February 5, 2018 Susan Traugh

Bipolar instability when you get the flu is often reality. But flu season doesn't have to undermine your efforts to control bipolar disorder. Try these tips.

Avoiding bipolar instability because you have the flu is important, but it can be difficult to maintain stability with bipolar disorder while trying to combat the effects of the local virus going around. If you are a parent of a child with bipolar disorder, a simple virus can lead to bipolar instability in your child’s mental health. It becomes a difficult cycle as increased instability with bipolar makes it hard to treat the flu and increased symptoms of the flu make it difficult to control bipolar. However, by planning ahead, parents can lessen the ill-effects of flu season and keep their child’s mental health as intact as possible.

Bipolar Instability Can Occur Quickly When You Have the Flu

Both of my daughters suffer from bipolar disorder.

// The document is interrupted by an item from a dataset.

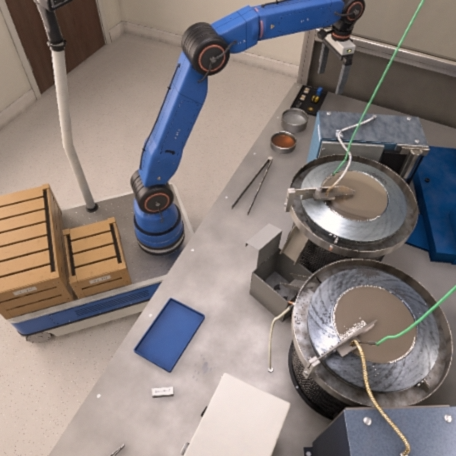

Doctors have currently found a good cocktail of medications to help control their disorder. Those medications, along with good sleep patterns, a healthy diet, and exercise, help the girls stay stable and allow them to function in their lives. Unfortunately, the latest virus to hit our area invaded the house last week. For 48 hours, my youngest daughter was violently ill with symptoms that disrupted her ability to hold down her bipolar medication, eat, drink, sleep or function at all.

And that’s the problem with these illnesses: they disrupt the mental health-maintenance routines that keep our children stable leading to a cascade effect as, first their physical, and then mental health deteriorate in the wake of the virus (The Importance of a Daily Routine to My Mental Health).

Preparing for Flu Season with Bipolar Disorder

When my daughter was younger, she would handle a virus by refusing to eat, drink, or take her medication. Not only would that approach keep her extremely ill with the virus for a very long time, but it would inevitably lead to a bout of rapid cycling and, often, an extended period where we had to titrate back up on her medications, leading to weeks of bipolar instability.

Routinely, after a bout with the flu, I’d walk my daughter through her behaviors as we explored how she could make her next experience less traumatic. Eventually, she saw how her behavior was exacerbating the situation and we developed a plan to prepare for the flu season and her bipolar disorder to shorten the duration of future illnesses.

Helping Bipolar Children Through the Flu

As she’s gotten older, my daughter has become a partner in healing. She understands, as much as she hates it, she must drink; as soon as her stomach is settled, she must take her medcation; and, while her intuitive reaction is to run from her illness, she must rest.

I’m also careful to destroy lurking germs so that my other daughter is not infected when the bug strikes. For her part, she helps wipe surfaces and spray the air for her own self-protection, while scrupulously maintaining her diet and sleep patterns for a strong immune system.

Make a Flu Season Plan to Avoid Bipolar Instability

Creating your own mental illness flu season plan is easy with just a few simple steps.

Plan ahead—Flu season comes every year. Whether it’s the actual flu or any of the other colds and viruses that circulate in the winter, bugs are coming. So, plan ahead. Fill your cupboards with cold remedies, sports drinks, pain relievers and Epsom salts.

Stock up—Most insurance companies allow the majority of medications to be refilled when they are two-thirds to three-quarters used. Begin refilling prescriptions as soon as possible so that you can have a few days extra stock in case illness keeps you from being able to leave the house.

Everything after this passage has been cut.